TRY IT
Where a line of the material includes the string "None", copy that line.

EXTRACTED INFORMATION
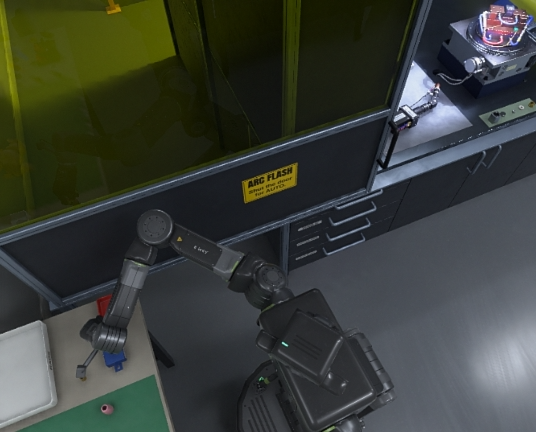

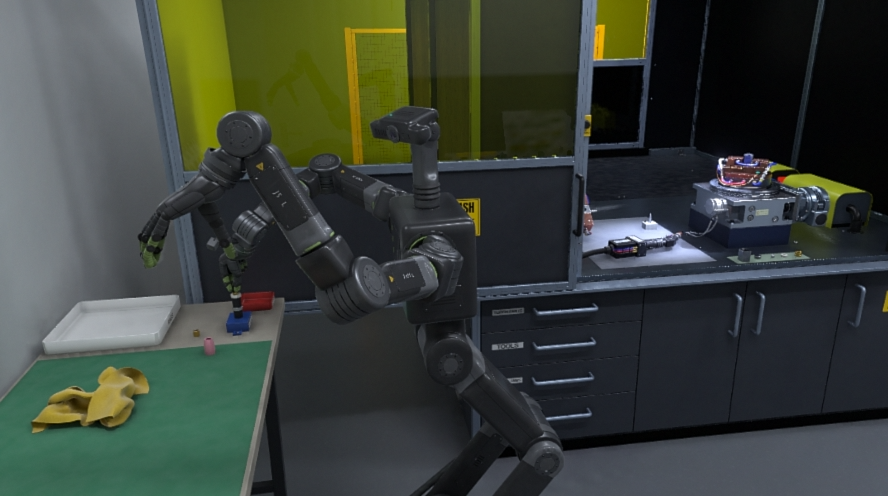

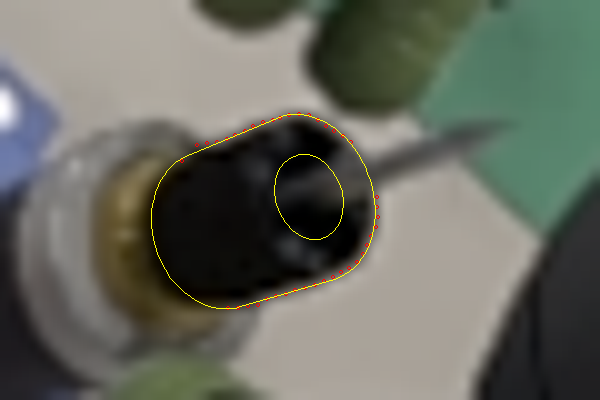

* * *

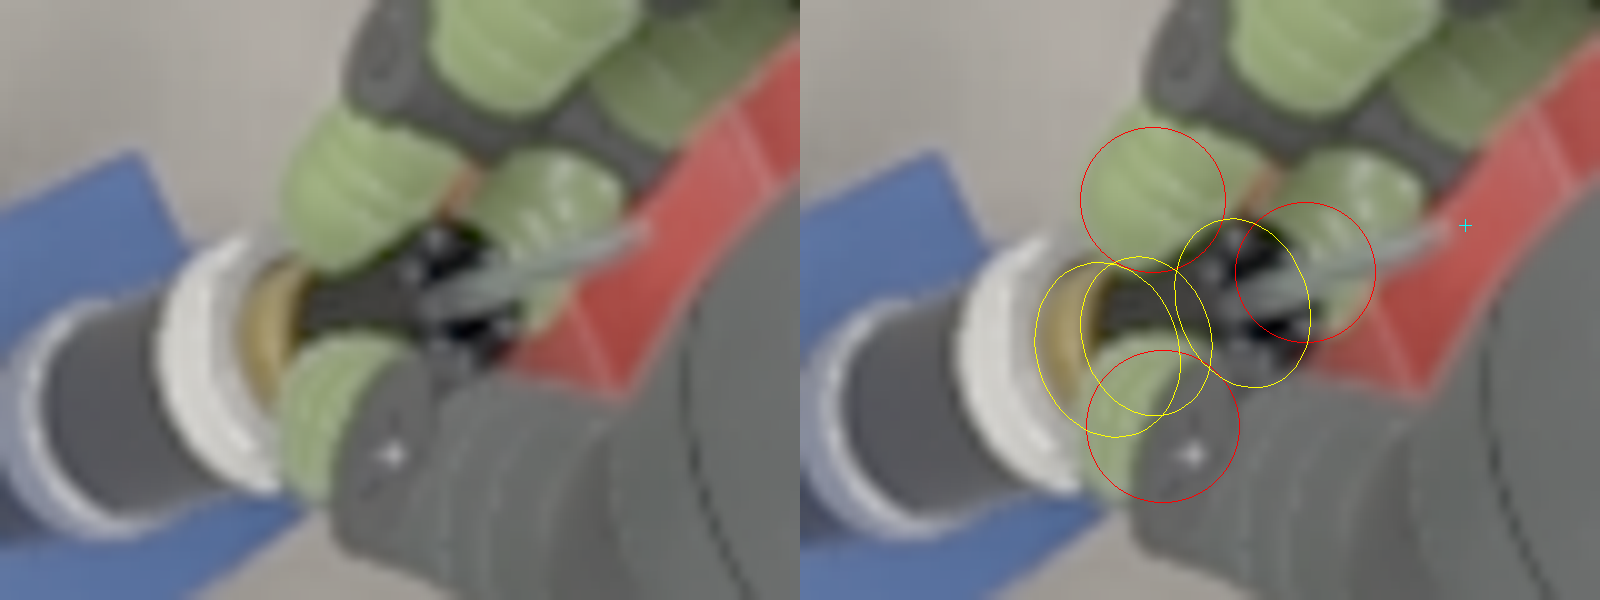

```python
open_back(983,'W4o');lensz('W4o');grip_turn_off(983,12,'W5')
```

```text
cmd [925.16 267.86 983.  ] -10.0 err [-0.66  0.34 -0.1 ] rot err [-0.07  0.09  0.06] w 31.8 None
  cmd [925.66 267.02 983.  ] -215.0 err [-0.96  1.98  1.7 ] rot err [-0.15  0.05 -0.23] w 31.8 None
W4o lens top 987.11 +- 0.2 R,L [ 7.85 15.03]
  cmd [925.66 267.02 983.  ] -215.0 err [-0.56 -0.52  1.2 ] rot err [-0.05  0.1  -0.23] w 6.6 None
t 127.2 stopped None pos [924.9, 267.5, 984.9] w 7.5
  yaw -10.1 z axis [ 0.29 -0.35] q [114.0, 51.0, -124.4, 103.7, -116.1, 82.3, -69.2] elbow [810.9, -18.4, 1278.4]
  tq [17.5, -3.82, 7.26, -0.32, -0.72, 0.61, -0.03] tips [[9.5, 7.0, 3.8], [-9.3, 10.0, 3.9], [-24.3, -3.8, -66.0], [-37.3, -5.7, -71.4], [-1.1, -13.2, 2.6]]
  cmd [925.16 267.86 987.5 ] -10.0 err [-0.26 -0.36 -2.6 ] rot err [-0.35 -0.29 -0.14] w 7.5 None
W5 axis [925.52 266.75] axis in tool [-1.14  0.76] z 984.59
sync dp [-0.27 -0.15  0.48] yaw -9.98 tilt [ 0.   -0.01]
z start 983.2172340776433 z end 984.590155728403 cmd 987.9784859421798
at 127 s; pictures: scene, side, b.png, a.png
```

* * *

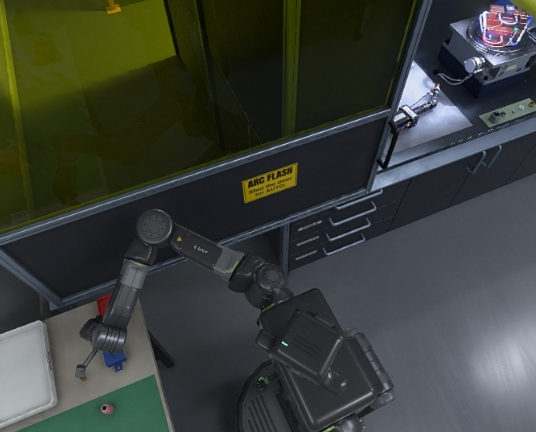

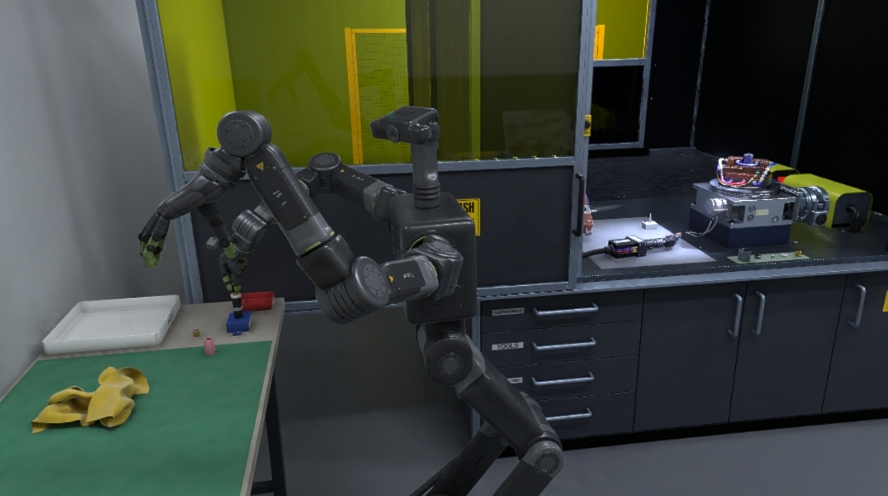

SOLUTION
cmd [925.16 267.86 983.  ] -10.0 err [-0.66  0.34 -0.1 ] rot err [-0.07  0.09  0.06] w 31.8 None
  cmd [925.66 267.02 983.  ] -215.0 err [-0.96  1.98  1.7 ] rot err [-0.15  0.05 -0.23] w 31.8 None
  cmd [925.66 267.02 983.  ] -215.0 err [-0.56 -0.52  1.2 ] rot err [-0.05  0.1  -0.23] w 6.6 None
t 127.2 stopped None pos [924.9, 267.5, 984.9] w 7.5
  cmd [925.16 267.86 987.5 ] -10.0 err [-0.26 -0.36 -2.6 ] rot err [-0.35 -0.29 -0.14] w 7.5 None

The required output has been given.